While Brennan's effort had been rejected by the ESDC under the administration of Gov. George Pataki, the New York Sun reports today that new Gov. Eliot Spitzer's administration has indicated that it's willing to comply--and the documents should be released shortly.
The ESDC, two months before it approved the Atlantic Yards project, last October rejected Brennan's FOIL request, though the ESDC later released a different fiscal document, regarding the plan’s projected fiscal impact, meaning the net new tax revenues to the city and state. (That number dropped dramatically in December.)

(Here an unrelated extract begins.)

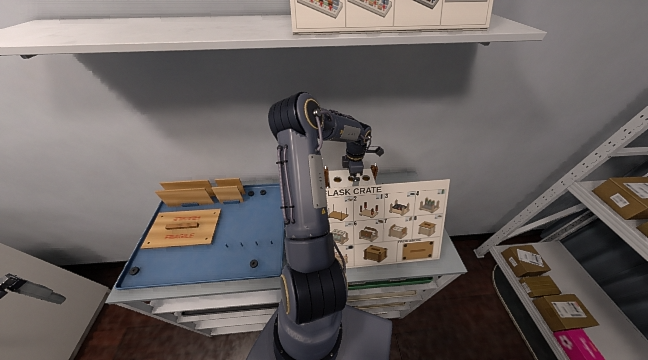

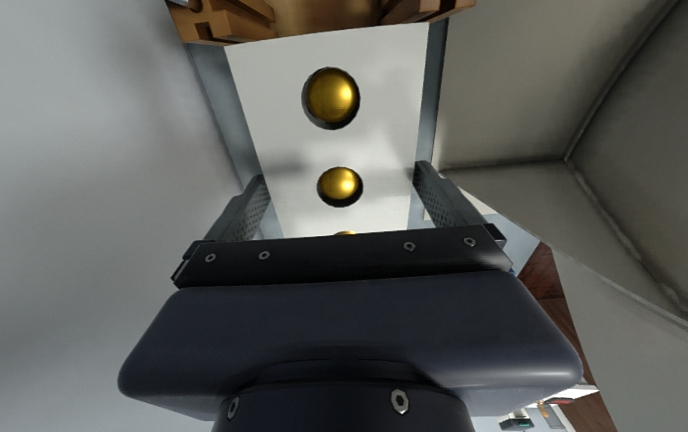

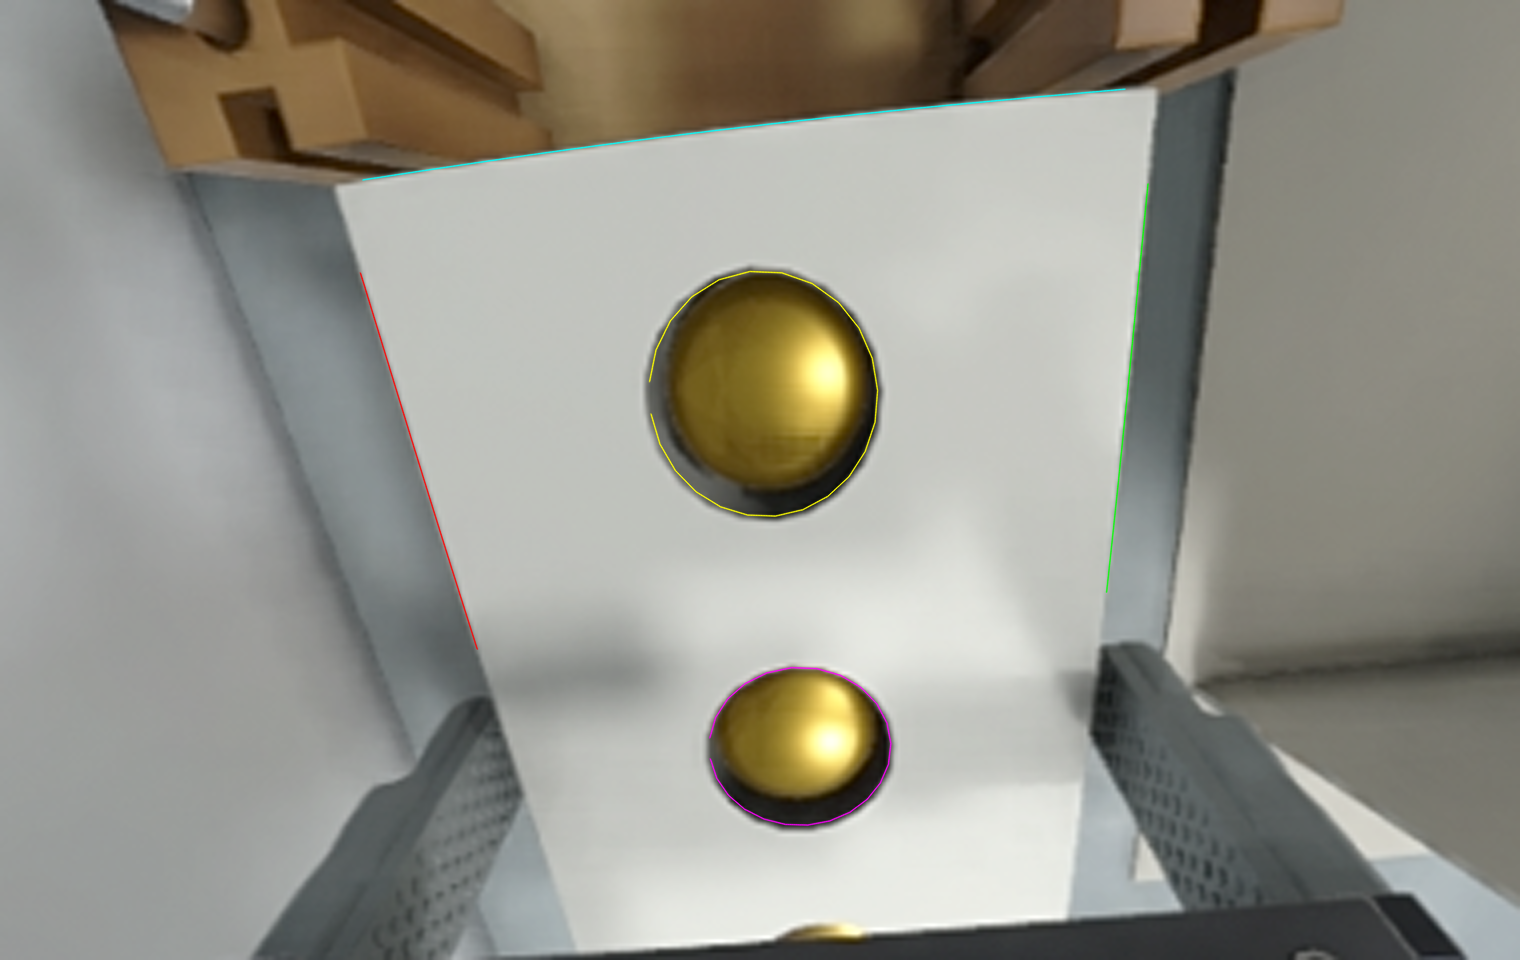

Brennan (right) last year sponsored an unsuccessful bill in the State Legislature to decrease the size of the project by 34% while adding affordable housing subsidies. The lawsuit, filed in state Supreme Court, states, “The purpose of the Requests is to enable the public to evaluate fully the relationship between such financial and business plans and the size of the Project, and whether the Project’s size and density could be reduced without endangering its economic viability.”
He said last October, “So that is a critical public question: how much money do they think they’re going to make on their market-rate housing, and how much money do they think the arena is going to make? How much money does the affordable housing need and where are they going to get it? Without that information, the public is shortchanged.”
What might the numbers say?
The question arises: Would the numbers support a downsizing? (Examining the plan before a recent 8 percent reduction in square footage, New York Magazine estimated Ratner's profits at up to $1 billion, or 25 percent.)
Or would they suggest that the “extreme density,” enabled by the state’s override of zoning, is necessary to a viable project? (If so, then should the city and state have punted on zoning--or made civic investments to ensure a more reasonably scaled project?)
[An interesting comment from developer Shahn Anderson on Brownstoner:
Forget about the big number that they will make (I'd estimate it at around a billion dollars), what is their real return on investment when they have been given atleast $300 million dollars up front from various city and state agencies to do the deal? Even if they end up spending $50 or a $100 million of their own equity outside of financing, at the end of the day, they will make 1000% to 2000% ROI from what they actually invested. ]
Develop Don’t Destroy Brooklyn (DDDB) in September 2005 requested such a document of the Metropolitan Transportation Authority (MTA), noting that the agency, in its Request For Proposals for the Vanderbilt Yard, required that pro forma cash-flow statements, with documentation of fiscal assumptions for a 20-year period, be included as part of the bid. However, the MTA did not comply.
In rejecting Brennan's request, the ESDC stated that, according to the law, it may deny access to records or portions thereof that "are inter-agency or intra-agency materials which are not... statistical or factual tabulations or data." So the ESDC's rationale, Brennan said last year, must be that the business plan is not a statistical or factual tabulation.
The lawsuit reveals that Brennan’s internal appeal to the ESDC was denied, with an additional justification attached: the agency believed that the information could either impair ongoing negotiations or reveal trade secrets.
Given the “enormous socioeconomic impacts” on local constituents, the lawsuit states, “it strains credibility” that the requests would be exempt under FOIL, given that the law was enacted to support “the people’s right to know the process of governmental decisionmaking.”
Brennan has long called for a reduction in the project's size, along with several other Brooklyn Assemblymembers. Montgomery, along with City Council Member Letitia James, has more directly opposed the project.
Last July, Forest City Ratner executive Jim Stuckey, speaking on the Brian Lehrer Show, was hit with a similar request, from Develop Don't Destroy Brooklyn spokesman Daniel Goldstein, and stood his ground.
He declared, “We’re not going to discuss the profit on a project that hasn’t gone through a public approval process yet. We’re a public company. We have annual reports…In order to get whatever profit we ultimately do make, we also have to spend a tremendous amount of money on infrastructure that the government isn’t paying for, and no one else has stepped up to the table to pay for, for many many years.
Actually, the project has since received public approval, by the ESDC and then the Public Authorities Control Board last December.
Stuckey, however, added another caveat, “At the end of the day, until this project is approved, until we see what the ultimate cost of the infrastructure will be, it’s very hard to make these determinations.”
Given the elastic cost of infrastructure, that day could be far off--unless the state (or a court) intervenes.